Around the beginning of last November, I had a mild conniption over at my other blog after finding out that Ohio State was going to participate in Nike’s marketing/sales scams, otherwise known as the throwback uniform. And they were going to do it for the Michigan game.
As I have stated before, I may have overreacted a bit. Ohio State won the game without too much trouble, and maybe with the exception of the socks, I kind of liked the unis. And my guess would be that the university and Nike made a bundle selling replica jerseys.
So, naturally, we’re going to do it again.
As was the case a year ago, Eleven Warriors seems to be first to dig up a picture of the 2010 Nike Pro Combat uniforms. I don’t know if this pic is accurate yet, but 11W nailed it last November, and I have no reason to doubt that they did it again.
What do I think? It’s still unnecessary. I’m still a little annoyed that we have to do it for the Michigan game, especially when we’re on the brink of making some pretty significant changes to the structure of the conference that could disrupt all the traditions associated with the Team Up North even further.
But. No conniptions this time. Hell, I might even buy one of those suckers myself.
An email I received from my mother last night:
THE TICKETS ARRIVED TODAY!!! SAME SEATS. (Post this on the blog.)
Done.
The start of fall camp meant the return of the Dispatch’s Buckeyextra podcast, featuring the paper’s two Ohio State football writers, Tim May and Ken Gordon. A new ‘cast showed up last night, and we’ll probably see one more before they pick up a weekly schedule once the season starts.

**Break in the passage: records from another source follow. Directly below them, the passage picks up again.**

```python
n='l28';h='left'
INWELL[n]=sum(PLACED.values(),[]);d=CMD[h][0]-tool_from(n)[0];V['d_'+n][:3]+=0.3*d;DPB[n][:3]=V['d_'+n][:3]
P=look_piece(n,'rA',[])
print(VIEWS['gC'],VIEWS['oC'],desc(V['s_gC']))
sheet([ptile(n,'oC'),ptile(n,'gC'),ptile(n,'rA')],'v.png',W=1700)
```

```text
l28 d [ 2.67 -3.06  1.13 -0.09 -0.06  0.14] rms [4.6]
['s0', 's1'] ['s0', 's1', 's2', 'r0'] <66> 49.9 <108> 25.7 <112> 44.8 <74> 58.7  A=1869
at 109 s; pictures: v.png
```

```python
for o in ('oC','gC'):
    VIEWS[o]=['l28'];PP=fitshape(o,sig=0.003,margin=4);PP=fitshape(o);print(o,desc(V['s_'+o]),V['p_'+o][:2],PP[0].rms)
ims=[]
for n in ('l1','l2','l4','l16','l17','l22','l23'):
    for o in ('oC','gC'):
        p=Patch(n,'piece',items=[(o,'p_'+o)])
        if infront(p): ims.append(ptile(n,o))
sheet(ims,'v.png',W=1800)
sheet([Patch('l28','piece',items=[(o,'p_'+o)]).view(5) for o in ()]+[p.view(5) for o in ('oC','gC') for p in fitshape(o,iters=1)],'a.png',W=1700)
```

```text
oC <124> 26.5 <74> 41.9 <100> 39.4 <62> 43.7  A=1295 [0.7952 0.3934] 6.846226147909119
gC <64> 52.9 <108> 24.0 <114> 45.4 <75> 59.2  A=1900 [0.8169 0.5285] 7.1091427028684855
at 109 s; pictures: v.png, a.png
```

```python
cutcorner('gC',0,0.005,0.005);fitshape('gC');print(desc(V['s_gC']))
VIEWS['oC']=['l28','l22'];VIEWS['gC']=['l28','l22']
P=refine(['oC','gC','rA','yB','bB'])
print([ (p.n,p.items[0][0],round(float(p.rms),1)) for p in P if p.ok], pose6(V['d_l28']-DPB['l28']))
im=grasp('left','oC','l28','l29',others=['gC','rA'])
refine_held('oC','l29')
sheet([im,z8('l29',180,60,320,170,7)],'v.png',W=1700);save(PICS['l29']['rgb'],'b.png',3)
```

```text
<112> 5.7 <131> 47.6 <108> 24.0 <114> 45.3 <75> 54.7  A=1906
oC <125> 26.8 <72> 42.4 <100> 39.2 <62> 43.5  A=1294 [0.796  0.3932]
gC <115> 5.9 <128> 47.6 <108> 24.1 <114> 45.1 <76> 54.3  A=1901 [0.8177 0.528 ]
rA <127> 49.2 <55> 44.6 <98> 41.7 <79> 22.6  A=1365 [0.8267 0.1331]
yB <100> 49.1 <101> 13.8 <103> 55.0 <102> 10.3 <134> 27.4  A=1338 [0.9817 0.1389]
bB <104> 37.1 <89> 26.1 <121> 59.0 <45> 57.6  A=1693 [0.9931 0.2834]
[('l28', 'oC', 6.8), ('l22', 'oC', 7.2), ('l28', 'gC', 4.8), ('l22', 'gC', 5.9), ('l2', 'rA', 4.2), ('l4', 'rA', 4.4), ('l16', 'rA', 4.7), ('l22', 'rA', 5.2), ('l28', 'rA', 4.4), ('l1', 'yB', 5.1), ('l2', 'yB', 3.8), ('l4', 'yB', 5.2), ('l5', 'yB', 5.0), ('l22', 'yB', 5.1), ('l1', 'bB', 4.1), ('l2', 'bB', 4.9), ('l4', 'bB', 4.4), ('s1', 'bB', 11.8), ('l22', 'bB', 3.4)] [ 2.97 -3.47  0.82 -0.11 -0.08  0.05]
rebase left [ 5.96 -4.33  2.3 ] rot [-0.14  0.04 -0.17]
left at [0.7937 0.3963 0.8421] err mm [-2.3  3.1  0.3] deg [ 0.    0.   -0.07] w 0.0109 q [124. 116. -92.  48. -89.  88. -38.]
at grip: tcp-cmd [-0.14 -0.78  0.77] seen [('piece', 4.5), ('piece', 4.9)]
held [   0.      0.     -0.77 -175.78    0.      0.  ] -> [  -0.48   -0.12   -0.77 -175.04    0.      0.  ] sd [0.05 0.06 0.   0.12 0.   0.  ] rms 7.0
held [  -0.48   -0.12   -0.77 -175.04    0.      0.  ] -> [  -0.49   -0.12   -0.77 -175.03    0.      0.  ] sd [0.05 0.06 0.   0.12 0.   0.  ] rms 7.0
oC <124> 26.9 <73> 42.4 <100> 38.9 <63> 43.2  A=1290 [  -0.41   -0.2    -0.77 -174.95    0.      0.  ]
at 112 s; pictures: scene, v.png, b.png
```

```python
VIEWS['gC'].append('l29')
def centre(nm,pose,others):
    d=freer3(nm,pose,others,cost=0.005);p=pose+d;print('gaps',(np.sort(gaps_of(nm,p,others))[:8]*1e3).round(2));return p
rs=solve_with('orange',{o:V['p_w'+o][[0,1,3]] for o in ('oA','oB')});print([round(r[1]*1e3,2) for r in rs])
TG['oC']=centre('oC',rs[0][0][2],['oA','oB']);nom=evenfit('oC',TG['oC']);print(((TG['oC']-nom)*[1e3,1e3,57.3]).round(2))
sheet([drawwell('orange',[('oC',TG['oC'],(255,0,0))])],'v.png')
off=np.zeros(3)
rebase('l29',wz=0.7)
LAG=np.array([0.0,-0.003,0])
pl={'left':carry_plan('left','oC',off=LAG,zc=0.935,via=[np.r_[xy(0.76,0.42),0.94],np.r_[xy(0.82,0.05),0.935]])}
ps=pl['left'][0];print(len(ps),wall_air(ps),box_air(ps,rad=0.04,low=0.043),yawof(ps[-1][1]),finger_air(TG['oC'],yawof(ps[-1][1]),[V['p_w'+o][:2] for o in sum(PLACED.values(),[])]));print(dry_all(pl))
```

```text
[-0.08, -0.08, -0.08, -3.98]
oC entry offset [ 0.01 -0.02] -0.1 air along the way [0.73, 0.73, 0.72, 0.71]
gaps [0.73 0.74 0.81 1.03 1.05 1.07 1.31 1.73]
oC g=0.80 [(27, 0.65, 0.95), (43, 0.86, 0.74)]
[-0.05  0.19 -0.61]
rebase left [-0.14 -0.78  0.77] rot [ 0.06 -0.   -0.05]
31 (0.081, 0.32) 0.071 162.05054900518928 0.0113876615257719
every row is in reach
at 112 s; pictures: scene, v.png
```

I wanted to mention the podcast here, because Ken and Tim do a nice job with it for a couple of old-media dinosaurs*. Tim has been covering the team for years, is a native of Alabama and tosses around folksy Southernisms a little like John Cooper used to (although my sense is that much of that schtick is done ironically — and at least Tim understands the importance of the Michigan game). And I actually went to school with Ken — I think he had started at The Post the same year I began my Army vacation — and he does a nice job on the mic as well. Also, he’s already started hassling Tim about ‘Bama’s national title, and I’d bet that’ll continue through the season.
There are a couple of ways you can get to the podcasts: you can listen at the Dispatch’s podcast page or you can download them from iTunes and listen in the car as you pass dozens of Steelers bumper stickers on your way to work.
OK. Maybe that’s just me.
*That’s a joke only I am allowed to make, boys and girls.
We have a little time to kill before prep for Marshall gets started. But that doesn’t mean we’re not thinking about the upcoming season — and games we’ve seen in the past — pretty much 24 hours a day.
And you should be too.
Does that help?
My Pittsburgh friends have spent a lot of time this weekend talking about the induction of Dick LeBeau into the Pro Football Hall of Fame on Saturday.
They should. As much as anyone, LeBeau has been responsible for fielding a consistently terrifying defense for the Steelers for two stints, in the 90s and again since 2004.
But LeBeau was inducted as a player, after a 14-year career playing cornerback for the Lions. He still sits in seventh place all time for interceptions in the NFL with 62, a remarkable record given that his playing days were over after the 1972 season.
However — I’m a fan because of LeBeau’s college career at Ohio State, particularly his junior year. In that season, LeBeau played both as a defensive back and halfback; he scored two touchdowns against Michigan, locking down a Big Ten championship and a trip to the Rose Bowl, where the Buckeyes beat Oregon and won a national championship.
In his acceptance speech on Saturday, LeBeau tipped his hat both to Woody, his coach, and to Jim Tressel, whom he said he still learns something from every day.
Dick LeBeau may belong to the Steelers now, but he is, and always will be, one of ours.
The players reported to camp on Thursday and had their first practice — as the No. 2 team in the coaches’ poll — on Friday. Justin Boren is ready to eat your children.